Hotels sprang up the length of the Peninsula, each outdoing the other in décor, restaurant facilities or other amenities. In early 1910, the proprietors of the Peninsula organized the North Beach Push Club for the purpose of further increasing the area’s popularity. The little narrow-gauge railroad, now under the management of the Oregon-Washington Railroad & Navigation Company, became an active member. The Washington State Legislature also got into the act when owner of the Driftwood Hotel in Long Beach wrote to her local representative to consider extending the commercial clam-digging season so that she could meet the demands for this local seafood delicacy.

Tourism: Year-round season!

By the teens and 20s, cars were beginning to show up on the peninsula. The first to arrive, according to the late Jack Williams, belonged to saloon-keeper Herbert Petit of Ilwaco, quickly followed by one “with great big wheels on it,” owned by Dr. Paul. At the north end, in Oysterville, Bert Andrews’ “automobile truck” arrived in 1910, barged over from South Bend where it had arrived on the Northern Pacific Railroad and was barged across the bay. “Auto courts” sprang up and, by 1914, Jack Inman had the Ford agency in Ilwaco and the new era of transportation (and tourism!) was underway.

But there was still the matter of roads. The rutted, sandy cart and wagon tracks on the Peninsula were not ideal and, gradually, the main thoroughfares like Sandridge Road were graveled with rock barged over from Long Island. The first road from “the outside” to connect with the Peninsula was the K-M Highway, constructed “through three counties to the sea” in 1925. According to the Willapa Harbor Herald: “the trip was made in celebration of the road’s final completion and opening, and marked an era in road building in Washington that is destined to play an important part in the future development of Wahkiakum, Cowlitz, and Pacific Counties and the entire district.”

One last note in the article said: “Some of the party left on Saturday night, but most of them stayed over and clams in the morning [made for] a delightful breakfast at the Driftwood Hotel with Mrs. Molly Lyniff.” (Whether Mrs. Lyniff was successful in her plea to the legislature is not clear.)
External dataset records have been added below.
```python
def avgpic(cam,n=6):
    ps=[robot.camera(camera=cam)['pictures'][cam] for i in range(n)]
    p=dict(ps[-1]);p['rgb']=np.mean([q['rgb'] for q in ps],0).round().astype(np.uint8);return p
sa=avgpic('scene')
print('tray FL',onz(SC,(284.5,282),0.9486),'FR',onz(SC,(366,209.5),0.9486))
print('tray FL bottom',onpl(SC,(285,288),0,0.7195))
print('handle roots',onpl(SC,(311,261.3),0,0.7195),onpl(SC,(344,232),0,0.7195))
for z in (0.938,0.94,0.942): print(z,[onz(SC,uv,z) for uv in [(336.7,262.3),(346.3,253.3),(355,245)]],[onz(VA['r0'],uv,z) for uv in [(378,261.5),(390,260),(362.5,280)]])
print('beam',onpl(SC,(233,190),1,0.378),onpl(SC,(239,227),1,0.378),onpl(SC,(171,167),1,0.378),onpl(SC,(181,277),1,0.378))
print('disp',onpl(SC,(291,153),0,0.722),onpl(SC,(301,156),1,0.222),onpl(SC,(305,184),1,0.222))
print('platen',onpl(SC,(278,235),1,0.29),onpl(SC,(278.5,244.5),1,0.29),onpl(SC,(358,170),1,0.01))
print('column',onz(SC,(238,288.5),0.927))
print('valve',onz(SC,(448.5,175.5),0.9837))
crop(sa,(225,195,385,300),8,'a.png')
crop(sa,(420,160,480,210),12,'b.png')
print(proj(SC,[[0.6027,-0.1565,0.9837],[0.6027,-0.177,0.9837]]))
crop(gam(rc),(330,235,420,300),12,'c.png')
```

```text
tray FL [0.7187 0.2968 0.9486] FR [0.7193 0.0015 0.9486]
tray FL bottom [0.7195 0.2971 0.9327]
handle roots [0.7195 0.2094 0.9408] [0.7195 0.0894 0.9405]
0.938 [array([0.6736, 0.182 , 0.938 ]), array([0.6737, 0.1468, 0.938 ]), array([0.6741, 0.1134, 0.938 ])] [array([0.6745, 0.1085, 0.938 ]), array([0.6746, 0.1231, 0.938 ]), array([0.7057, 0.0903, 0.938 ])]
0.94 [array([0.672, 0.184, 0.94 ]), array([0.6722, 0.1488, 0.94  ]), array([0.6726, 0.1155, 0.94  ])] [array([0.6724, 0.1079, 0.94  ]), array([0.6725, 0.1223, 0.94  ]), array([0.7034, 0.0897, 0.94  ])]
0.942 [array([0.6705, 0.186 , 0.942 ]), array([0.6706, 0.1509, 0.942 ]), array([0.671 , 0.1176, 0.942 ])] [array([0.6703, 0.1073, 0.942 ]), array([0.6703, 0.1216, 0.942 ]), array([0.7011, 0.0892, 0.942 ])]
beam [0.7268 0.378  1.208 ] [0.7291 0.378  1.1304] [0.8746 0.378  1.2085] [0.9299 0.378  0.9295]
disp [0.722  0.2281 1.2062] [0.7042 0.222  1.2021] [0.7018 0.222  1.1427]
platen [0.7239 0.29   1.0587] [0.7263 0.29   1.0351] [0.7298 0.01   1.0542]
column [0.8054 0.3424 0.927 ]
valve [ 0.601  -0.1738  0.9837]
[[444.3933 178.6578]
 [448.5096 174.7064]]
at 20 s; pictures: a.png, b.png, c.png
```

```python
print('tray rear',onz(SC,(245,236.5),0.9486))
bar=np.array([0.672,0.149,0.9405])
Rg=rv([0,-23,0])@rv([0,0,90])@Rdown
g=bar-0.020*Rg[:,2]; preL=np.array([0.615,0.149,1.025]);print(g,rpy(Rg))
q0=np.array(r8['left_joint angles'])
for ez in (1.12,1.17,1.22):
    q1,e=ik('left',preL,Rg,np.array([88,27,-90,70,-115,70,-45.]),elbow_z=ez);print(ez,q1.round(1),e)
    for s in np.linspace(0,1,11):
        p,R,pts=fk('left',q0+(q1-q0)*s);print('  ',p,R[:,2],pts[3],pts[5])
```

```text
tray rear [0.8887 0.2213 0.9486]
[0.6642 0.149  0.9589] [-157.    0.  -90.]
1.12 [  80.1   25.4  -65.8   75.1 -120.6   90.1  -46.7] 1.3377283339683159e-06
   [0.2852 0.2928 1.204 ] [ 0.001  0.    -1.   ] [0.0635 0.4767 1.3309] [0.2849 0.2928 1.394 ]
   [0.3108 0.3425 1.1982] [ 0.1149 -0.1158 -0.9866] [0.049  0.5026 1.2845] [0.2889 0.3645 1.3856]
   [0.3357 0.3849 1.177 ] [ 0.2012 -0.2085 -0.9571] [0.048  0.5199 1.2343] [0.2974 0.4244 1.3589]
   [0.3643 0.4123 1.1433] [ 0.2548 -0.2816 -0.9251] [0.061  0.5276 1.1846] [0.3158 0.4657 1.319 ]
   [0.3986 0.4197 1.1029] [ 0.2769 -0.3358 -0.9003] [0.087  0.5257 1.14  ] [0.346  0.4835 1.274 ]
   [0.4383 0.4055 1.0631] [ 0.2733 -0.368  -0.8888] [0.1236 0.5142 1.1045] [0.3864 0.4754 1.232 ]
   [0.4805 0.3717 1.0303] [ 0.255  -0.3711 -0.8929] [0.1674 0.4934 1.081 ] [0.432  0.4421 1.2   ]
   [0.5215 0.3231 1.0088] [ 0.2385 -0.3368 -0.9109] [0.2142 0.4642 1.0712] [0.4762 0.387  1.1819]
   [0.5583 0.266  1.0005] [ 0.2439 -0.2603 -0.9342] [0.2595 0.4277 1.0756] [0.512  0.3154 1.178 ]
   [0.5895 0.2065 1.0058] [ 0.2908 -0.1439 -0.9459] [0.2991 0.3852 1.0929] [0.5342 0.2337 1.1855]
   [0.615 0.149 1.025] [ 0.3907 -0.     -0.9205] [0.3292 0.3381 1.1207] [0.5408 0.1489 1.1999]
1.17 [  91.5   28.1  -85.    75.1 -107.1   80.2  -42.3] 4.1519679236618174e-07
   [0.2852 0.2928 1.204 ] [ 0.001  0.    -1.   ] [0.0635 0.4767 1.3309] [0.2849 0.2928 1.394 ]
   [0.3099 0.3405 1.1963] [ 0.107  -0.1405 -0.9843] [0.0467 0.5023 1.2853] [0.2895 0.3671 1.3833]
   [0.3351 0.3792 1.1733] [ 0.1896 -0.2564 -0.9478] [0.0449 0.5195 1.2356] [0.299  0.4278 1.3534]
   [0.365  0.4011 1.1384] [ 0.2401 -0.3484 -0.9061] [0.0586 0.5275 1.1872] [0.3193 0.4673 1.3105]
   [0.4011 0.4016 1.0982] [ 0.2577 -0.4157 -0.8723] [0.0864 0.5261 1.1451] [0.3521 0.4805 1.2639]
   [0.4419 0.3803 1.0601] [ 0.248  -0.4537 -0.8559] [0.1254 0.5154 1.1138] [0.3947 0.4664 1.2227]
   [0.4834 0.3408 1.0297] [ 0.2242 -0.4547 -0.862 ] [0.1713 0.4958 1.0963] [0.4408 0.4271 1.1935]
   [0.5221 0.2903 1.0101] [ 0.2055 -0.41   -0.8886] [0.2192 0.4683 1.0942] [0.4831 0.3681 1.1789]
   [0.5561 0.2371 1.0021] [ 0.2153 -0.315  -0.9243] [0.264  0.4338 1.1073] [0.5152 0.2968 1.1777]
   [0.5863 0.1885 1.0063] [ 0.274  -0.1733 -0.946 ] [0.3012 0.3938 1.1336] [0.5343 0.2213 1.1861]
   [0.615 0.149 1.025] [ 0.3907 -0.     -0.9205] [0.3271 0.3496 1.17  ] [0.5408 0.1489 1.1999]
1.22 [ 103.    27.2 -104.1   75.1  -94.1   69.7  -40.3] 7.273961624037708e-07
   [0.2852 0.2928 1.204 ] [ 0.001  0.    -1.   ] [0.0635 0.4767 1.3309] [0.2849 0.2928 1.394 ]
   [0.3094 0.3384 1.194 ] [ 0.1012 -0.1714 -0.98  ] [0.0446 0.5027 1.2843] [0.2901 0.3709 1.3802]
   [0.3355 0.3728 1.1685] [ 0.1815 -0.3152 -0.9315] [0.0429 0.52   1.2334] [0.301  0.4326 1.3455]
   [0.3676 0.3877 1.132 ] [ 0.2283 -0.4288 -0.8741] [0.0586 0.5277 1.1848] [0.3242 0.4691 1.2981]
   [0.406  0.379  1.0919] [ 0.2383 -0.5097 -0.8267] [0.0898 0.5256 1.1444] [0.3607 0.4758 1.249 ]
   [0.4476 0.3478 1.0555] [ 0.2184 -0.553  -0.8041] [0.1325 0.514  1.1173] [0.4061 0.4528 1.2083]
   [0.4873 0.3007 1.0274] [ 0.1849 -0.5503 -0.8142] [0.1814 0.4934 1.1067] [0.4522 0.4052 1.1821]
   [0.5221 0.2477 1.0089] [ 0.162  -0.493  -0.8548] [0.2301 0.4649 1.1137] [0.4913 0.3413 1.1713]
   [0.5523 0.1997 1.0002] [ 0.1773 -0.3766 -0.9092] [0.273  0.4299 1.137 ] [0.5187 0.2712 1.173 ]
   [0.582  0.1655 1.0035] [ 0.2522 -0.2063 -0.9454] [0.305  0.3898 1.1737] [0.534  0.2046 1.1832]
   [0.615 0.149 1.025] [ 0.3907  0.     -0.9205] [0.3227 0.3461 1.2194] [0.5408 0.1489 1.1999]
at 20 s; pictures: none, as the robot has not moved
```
And now, nearly 100 years later, although we consider “tourism” a year-round phenomenon, those of us who live here full-time know that as surely as the Fourth of July comes round on the calendar, the visitors are on their way. Motels, hotels and Airbnb’s have been booked for weeks — sometimes for a year in advance — and year-round residents are stocking up pantries and refrigerators to welcome their friends and relatives for vacations at the beach. Campgrounds and summer cottages are full and the bustle at restaurants and souvenir shops is non-stop, morning till night. Summer at the beach! There’s nothing quite like it!